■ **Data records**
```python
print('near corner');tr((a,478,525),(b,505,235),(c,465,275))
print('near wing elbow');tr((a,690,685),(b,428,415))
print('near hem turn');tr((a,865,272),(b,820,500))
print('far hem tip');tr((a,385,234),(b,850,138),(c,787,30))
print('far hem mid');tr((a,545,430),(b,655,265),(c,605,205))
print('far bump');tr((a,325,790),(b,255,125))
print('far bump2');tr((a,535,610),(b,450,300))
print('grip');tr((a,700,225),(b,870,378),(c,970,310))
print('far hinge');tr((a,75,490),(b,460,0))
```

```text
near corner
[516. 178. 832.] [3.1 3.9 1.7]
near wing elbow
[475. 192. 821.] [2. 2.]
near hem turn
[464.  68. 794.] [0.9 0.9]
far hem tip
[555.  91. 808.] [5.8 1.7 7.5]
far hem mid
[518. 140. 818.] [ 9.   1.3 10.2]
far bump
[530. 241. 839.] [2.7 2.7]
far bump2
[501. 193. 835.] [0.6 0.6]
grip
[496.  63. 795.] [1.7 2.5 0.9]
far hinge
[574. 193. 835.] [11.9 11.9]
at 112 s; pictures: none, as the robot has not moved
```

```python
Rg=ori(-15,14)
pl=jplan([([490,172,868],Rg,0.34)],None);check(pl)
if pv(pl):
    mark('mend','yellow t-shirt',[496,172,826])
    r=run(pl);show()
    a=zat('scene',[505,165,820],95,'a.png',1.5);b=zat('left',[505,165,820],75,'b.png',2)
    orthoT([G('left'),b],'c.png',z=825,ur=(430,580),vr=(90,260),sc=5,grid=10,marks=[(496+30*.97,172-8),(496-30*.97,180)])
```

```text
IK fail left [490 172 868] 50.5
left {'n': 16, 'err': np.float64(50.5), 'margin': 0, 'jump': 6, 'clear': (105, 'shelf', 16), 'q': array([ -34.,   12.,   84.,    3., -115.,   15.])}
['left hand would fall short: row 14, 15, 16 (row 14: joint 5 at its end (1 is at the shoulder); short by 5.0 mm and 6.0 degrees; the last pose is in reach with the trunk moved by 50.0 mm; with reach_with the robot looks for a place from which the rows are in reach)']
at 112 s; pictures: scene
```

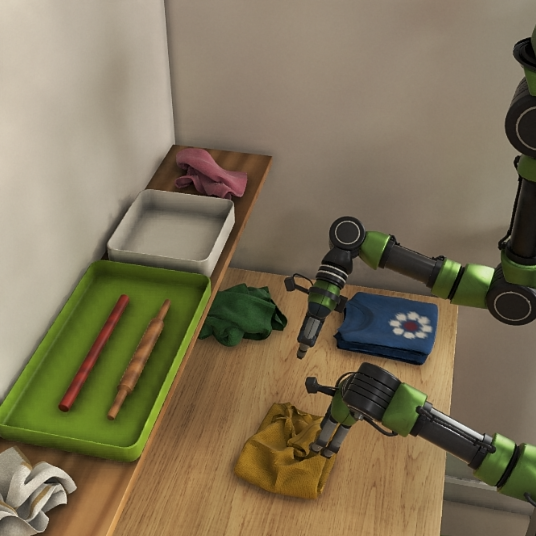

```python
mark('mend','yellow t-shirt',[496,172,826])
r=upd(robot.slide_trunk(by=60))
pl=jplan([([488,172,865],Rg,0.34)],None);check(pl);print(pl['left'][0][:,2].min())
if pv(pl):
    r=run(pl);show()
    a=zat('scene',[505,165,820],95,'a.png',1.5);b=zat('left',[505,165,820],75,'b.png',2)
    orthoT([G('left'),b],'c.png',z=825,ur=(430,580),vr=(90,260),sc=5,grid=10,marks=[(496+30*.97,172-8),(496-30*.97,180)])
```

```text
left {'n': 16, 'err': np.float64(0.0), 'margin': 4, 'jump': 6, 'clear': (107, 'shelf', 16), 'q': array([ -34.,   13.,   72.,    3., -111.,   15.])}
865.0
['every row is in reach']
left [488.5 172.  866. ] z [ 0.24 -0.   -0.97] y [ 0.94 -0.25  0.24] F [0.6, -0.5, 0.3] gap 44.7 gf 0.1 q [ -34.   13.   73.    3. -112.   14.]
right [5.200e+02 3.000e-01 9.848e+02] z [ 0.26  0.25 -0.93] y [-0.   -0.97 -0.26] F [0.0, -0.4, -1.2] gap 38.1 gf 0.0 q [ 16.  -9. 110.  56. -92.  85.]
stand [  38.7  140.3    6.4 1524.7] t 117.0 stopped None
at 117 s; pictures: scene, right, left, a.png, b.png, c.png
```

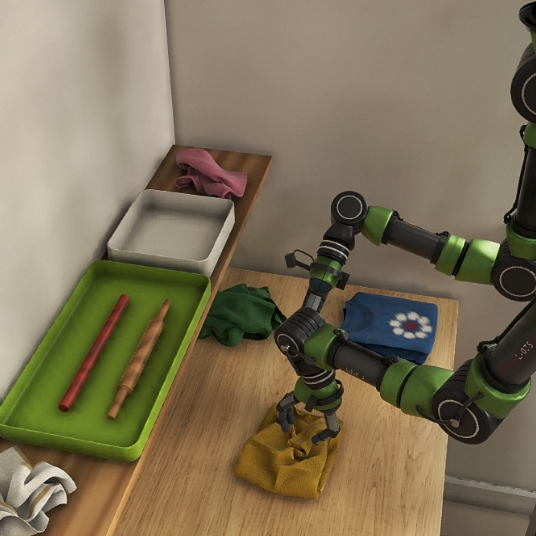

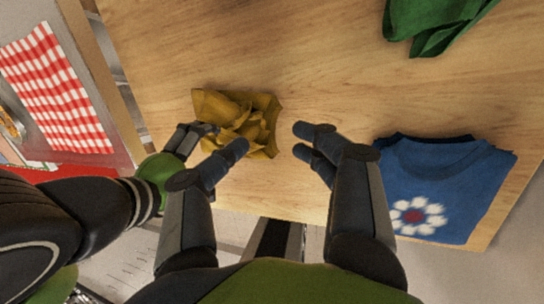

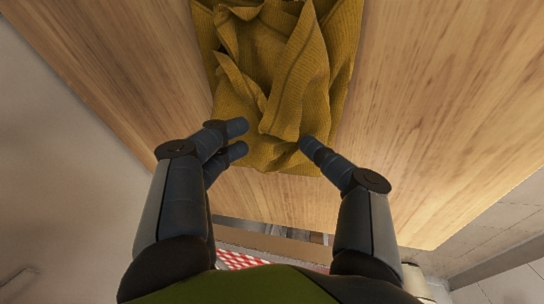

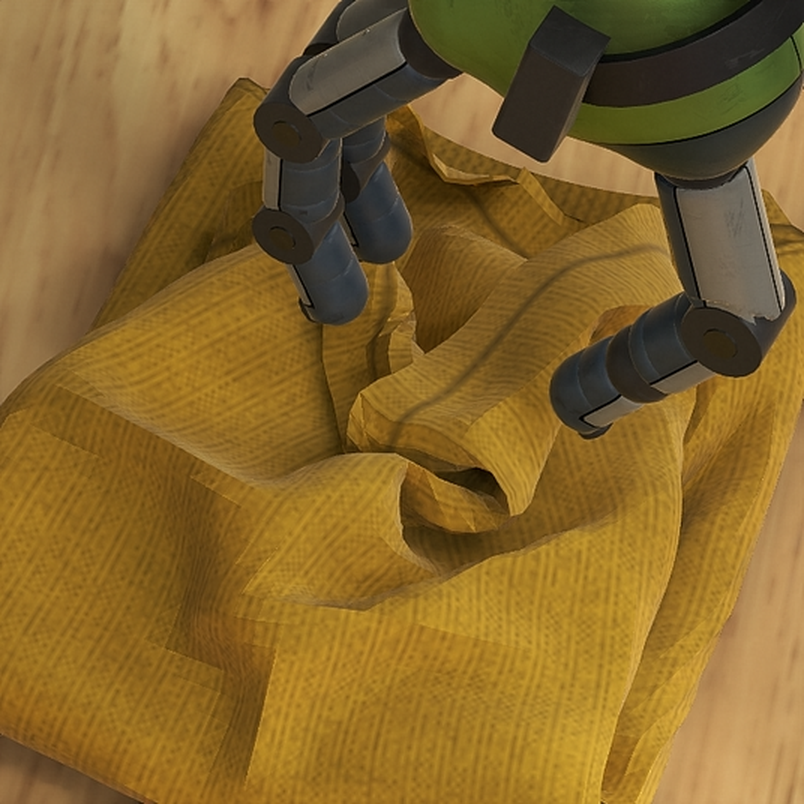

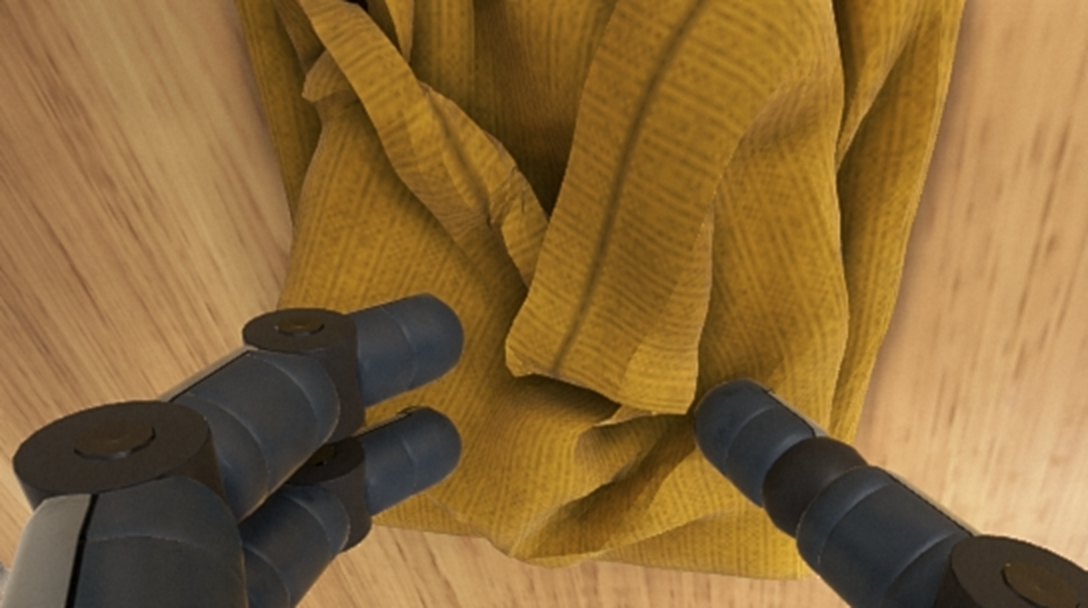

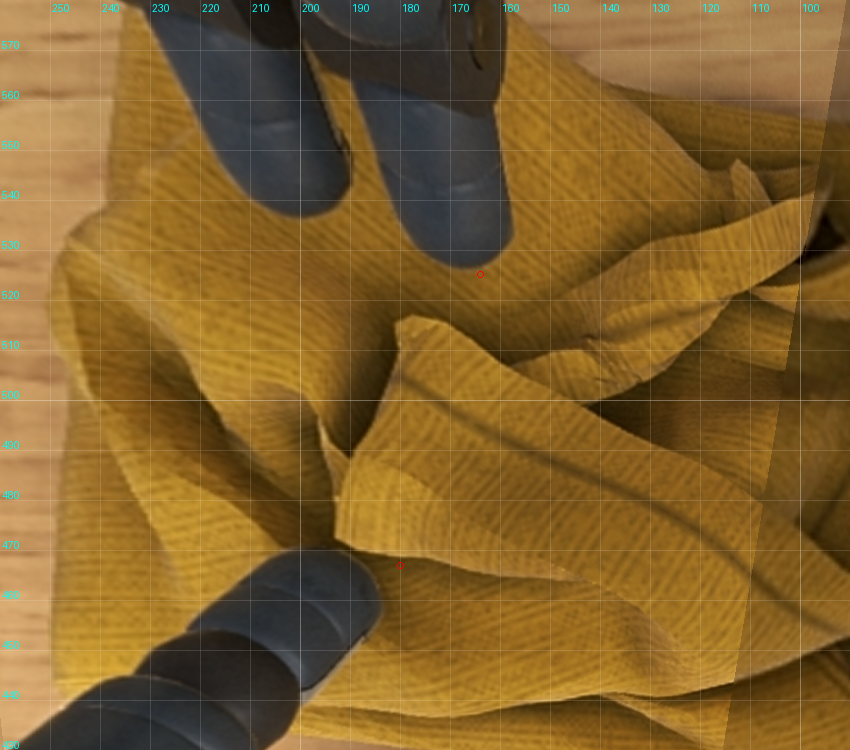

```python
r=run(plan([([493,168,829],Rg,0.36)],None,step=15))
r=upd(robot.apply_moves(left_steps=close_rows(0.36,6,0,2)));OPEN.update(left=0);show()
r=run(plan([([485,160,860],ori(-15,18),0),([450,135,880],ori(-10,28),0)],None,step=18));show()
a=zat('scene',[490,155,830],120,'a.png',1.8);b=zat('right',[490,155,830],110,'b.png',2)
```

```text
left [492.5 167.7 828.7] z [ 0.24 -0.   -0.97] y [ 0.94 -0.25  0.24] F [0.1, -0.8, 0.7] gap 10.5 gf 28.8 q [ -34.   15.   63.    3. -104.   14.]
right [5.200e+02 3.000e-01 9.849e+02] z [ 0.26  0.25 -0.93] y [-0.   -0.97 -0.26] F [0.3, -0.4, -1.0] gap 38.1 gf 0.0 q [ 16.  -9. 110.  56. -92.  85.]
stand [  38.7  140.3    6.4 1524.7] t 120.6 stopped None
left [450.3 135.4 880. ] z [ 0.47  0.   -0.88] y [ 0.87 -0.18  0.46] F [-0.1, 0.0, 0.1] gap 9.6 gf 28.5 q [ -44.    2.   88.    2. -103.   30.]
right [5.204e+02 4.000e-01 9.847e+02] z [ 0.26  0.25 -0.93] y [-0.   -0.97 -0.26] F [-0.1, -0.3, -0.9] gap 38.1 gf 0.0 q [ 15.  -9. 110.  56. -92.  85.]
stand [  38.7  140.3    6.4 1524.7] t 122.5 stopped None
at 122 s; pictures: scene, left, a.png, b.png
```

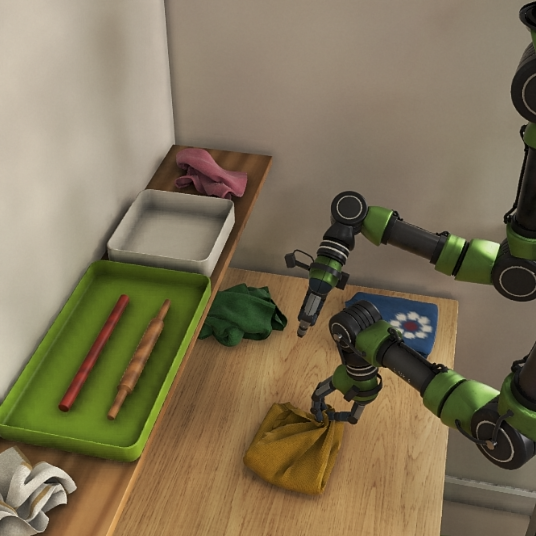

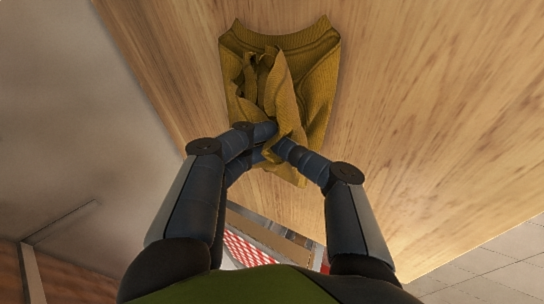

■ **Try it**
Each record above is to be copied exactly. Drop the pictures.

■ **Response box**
```python
print('near corner');tr((a,478,525),(b,505,235),(c,465,275))
print('near wing elbow');tr((a,690,685),(b,428,415))
print('near hem turn');tr((a,865,272),(b,820,500))
print('far hem tip');tr((a,385,234),(b,850,138),(c,787,30))
print('far hem mid');tr((a,545,430),(b,655,265),(c,605,205))
print('far bump');tr((a,325,790),(b,255,125))
print('far bump2');tr((a,535,610),(b,450,300))
print('grip');tr((a,700,225),(b,870,378),(c,970,310))
print('far hinge');tr((a,75,490),(b,460,0))
```

```text
near corner
[516. 178. 832.] [3.1 3.9 1.7]
near wing elbow
[475. 192. 821.] [2. 2.]
near hem turn
[464.  68. 794.] [0.9 0.9]
far hem tip
[555.  91. 808.] [5.8 1.7 7.5]
far hem mid
[518. 140. 818.] [ 9.   1.3 10.2]
far bump
[530. 241. 839.] [2.7 2.7]
far bump2
[501. 193. 835.] [0.6 0.6]
grip
[496.  63. 795.] [1.7 2.5 0.9]
far hinge
[574. 193. 835.] [11.9 11.9]
at 112 s; pictures: none, as the robot has not moved
```

```python
Rg=ori(-15,14)
pl=jplan([([490,172,868],Rg,0.34)],None);check(pl)
if pv(pl):
    mark('mend','yellow t-shirt',[496,172,826])
    r=run(pl);show()
    a=zat('scene',[505,165,820],95,'a.png',1.5);b=zat('left',[505,165,820],75,'b.png',2)
    orthoT([G('left'),b],'c.png',z=825,ur=(430,580),vr=(90,260),sc=5,grid=10,marks=[(496+30*.97,172-8),(496-30*.97,180)])
```

```text
IK fail left [490 172 868] 50.5
left {'n': 16, 'err': np.float64(50.5), 'margin': 0, 'jump': 6, 'clear': (105, 'shelf', 16), 'q': array([ -34.,   12.,   84.,    3., -115.,   15.])}
['left hand would fall short: row 14, 15, 16 (row 14: joint 5 at its end (1 is at the shoulder); short by 5.0 mm and 6.0 degrees; the last pose is in reach with the trunk moved by 50.0 mm; with reach_with the robot looks for a place from which the rows are in reach)']
at 112 s; pictures: scene
```


```python
mark('mend','yellow t-shirt',[496,172,826])
r=upd(robot.slide_trunk(by=60))
pl=jplan([([488,172,865],Rg,0.34)],None);check(pl);print(pl['left'][0][:,2].min())
if pv(pl):
    r=run(pl);show()
    a=zat('scene',[505,165,820],95,'a.png',1.5);b=zat('left',[505,165,820],75,'b.png',2)
    orthoT([G('left'),b],'c.png',z=825,ur=(430,580),vr=(90,260),sc=5,grid=10,marks=[(496+30*.97,172-8),(496-30*.97,180)])
```

```text
left {'n': 16, 'err': np.float64(0.0), 'margin': 4, 'jump': 6, 'clear': (107, 'shelf', 16), 'q': array([ -34.,   13.,   72.,    3., -111.,   15.])}
865.0
['every row is in reach']
left [488.5 172.  866. ] z [ 0.24 -0.   -0.97] y [ 0.94 -0.25  0.24] F [0.6, -0.5, 0.3] gap 44.7 gf 0.1 q [ -34.   13.   73.    3. -112.   14.]
right [5.200e+02 3.000e-01 9.848e+02] z [ 0.26  0.25 -0.93] y [-0.   -0.97 -0.26] F [0.0, -0.4, -1.2] gap 38.1 gf 0.0 q [ 16.  -9. 110.  56. -92.  85.]
stand [  38.7  140.3    6.4 1524.7] t 117.0 stopped None
at 117 s; pictures: scene, right, left, a.png, b.png, c.png
```







```python
r=run(plan([([493,168,829],Rg,0.36)],None,step=15))
r=upd(robot.apply_moves(left_steps=close_rows(0.36,6,0,2)));OPEN.update(left=0);show()
r=run(plan([([485,160,860],ori(-15,18),0),([450,135,880],ori(-10,28),0)],None,step=18));show()
a=zat('scene',[490,155,830],120,'a.png',1.8);b=zat('right',[490,155,830],110,'b.png',2)
```

```text
left [492.5 167.7 828.7] z [ 0.24 -0.   -0.97] y [ 0.94 -0.25  0.24] F [0.1, -0.8, 0.7] gap 10.5 gf 28.8 q [ -34.   15.   63.    3. -104.   14.]
right [5.200e+02 3.000e-01 9.849e+02] z [ 0.26  0.25 -0.93] y [-0.   -0.97 -0.26] F [0.3, -0.4, -1.0] gap 38.1 gf 0.0 q [ 16.  -9. 110.  56. -92.  85.]
stand [  38.7  140.3    6.4 1524.7] t 120.6 stopped None
left [450.3 135.4 880. ] z [ 0.47  0.   -0.88] y [ 0.87 -0.18  0.46] F [-0.1, 0.0, 0.1] gap 9.6 gf 28.5 q [ -44.    2.   88.    2. -103.   30.]
right [5.204e+02 4.000e-01 9.847e+02] z [ 0.26  0.25 -0.93] y [-0.   -0.97 -0.26] F [-0.1, -0.3, -0.9] gap 38.1 gf 0.0 q [ 15.  -9. 110.  56. -92.  85.]
stand [  38.7  140.3    6.4 1524.7] t 122.5 stopped None
at 122 s; pictures: scene, left, a.png, b.png
```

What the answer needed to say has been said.